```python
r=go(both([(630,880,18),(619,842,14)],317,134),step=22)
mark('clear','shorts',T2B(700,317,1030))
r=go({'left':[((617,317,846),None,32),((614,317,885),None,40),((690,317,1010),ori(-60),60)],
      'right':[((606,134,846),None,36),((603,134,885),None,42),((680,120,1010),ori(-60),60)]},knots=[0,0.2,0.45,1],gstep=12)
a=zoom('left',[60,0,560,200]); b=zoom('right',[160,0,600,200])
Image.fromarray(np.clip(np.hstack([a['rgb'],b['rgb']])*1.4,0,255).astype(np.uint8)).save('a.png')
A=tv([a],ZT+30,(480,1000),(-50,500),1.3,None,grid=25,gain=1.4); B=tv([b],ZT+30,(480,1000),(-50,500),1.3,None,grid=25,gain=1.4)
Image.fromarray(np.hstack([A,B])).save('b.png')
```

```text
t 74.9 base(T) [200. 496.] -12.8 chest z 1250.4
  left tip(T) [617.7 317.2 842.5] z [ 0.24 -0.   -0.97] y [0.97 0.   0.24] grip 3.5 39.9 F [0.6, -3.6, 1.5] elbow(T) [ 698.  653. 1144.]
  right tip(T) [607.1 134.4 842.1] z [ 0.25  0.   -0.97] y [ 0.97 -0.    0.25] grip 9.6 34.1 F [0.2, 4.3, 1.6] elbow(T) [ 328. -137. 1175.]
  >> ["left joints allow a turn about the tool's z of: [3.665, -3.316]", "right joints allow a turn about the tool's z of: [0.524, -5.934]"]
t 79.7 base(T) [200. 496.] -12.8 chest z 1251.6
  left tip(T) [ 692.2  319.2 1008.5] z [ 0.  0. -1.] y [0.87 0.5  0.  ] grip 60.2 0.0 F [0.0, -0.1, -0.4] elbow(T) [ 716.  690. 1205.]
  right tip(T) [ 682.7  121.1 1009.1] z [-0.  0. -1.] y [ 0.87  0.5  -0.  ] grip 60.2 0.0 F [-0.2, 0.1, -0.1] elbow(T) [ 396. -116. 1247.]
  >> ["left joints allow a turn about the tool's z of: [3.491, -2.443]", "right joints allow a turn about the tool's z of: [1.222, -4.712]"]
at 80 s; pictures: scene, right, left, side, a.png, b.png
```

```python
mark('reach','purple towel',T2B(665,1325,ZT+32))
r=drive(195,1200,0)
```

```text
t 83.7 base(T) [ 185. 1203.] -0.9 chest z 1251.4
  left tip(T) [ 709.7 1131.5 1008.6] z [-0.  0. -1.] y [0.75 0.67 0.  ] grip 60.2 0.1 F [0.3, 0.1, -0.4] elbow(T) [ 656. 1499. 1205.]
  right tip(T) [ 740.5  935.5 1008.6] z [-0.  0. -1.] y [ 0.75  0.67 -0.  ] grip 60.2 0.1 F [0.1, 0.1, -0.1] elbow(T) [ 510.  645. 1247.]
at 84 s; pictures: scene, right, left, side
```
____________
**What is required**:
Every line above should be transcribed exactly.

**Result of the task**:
```python
r=go(both([(630,880,18),(619,842,14)],317,134),step=22)
mark('clear','shorts',T2B(700,317,1030))
r=go({'left':[((617,317,846),None,32),((614,317,885),None,40),((690,317,1010),ori(-60),60)],
      'right':[((606,134,846),None,36),((603,134,885),None,42),((680,120,1010),ori(-60),60)]},knots=[0,0.2,0.45,1],gstep=12)
a=zoom('left',[60,0,560,200]); b=zoom('right',[160,0,600,200])
Image.fromarray(np.clip(np.hstack([a['rgb'],b['rgb']])*1.4,0,255).astype(np.uint8)).save('a.png')
A=tv([a],ZT+30,(480,1000),(-50,500),1.3,None,grid=25,gain=1.4); B=tv([b],ZT+30,(480,1000),(-50,500),1.3,None,grid=25,gain=1.4)
Image.fromarray(np.hstack([A,B])).save('b.png')
```

```text
t 74.9 base(T) [200. 496.] -12.8 chest z 1250.4
  left tip(T) [617.7 317.2 842.5] z [ 0.24 -0.   -0.97] y [0.97 0.   0.24] grip 3.5 39.9 F [0.6, -3.6, 1.5] elbow(T) [ 698.  653. 1144.]
  right tip(T) [607.1 134.4 842.1] z [ 0.25  0.   -0.97] y [ 0.97 -0.    0.25] grip 9.6 34.1 F [0.2, 4.3, 1.6] elbow(T) [ 328. -137. 1175.]
  >> ["left joints allow a turn about the tool's z of: [3.665, -3.316]", "right joints allow a turn about the tool's z of: [0.524, -5.934]"]
t 79.7 base(T) [200. 496.] -12.8 chest z 1251.6
  left tip(T) [ 692.2  319.2 1008.5] z [ 0.  0. -1.] y [0.87 0.5  0.  ] grip 60.2 0.0 F [0.0, -0.1, -0.4] elbow(T) [ 716.  690. 1205.]
  right tip(T) [ 682.7  121.1 1009.1] z [-0.  0. -1.] y [ 0.87  0.5  -0.  ] grip 60.2 0.0 F [-0.2, 0.1, -0.1] elbow(T) [ 396. -116. 1247.]
  >> ["left joints allow a turn about the tool's z of: [3.491, -2.443]", "right joints allow a turn about the tool's z of: [1.222, -4.712]"]
at 80 s; pictures: scene, right, left, side, a.png, b.png
```

```python
mark('reach','purple towel',T2B(665,1325,ZT+32))
r=drive(195,1200,0)
```

```text
t 83.7 base(T) [ 185. 1203.] -0.9 chest z 1251.4
  left tip(T) [ 709.7 1131.5 1008.6] z [-0.  0. -1.] y [0.75 0.67 0.  ] grip 60.2 0.1 F [0.3, 0.1, -0.4] elbow(T) [ 656. 1499. 1205.]
  right tip(T) [ 740.5  935.5 1008.6] z [-0.  0. -1.] y [ 0.75  0.67 -0.  ] grip 60.2 0.1 F [0.1, 0.1, -0.1] elbow(T) [ 510.  645. 1247.]
at 84 s; pictures: scene, right, left, side
```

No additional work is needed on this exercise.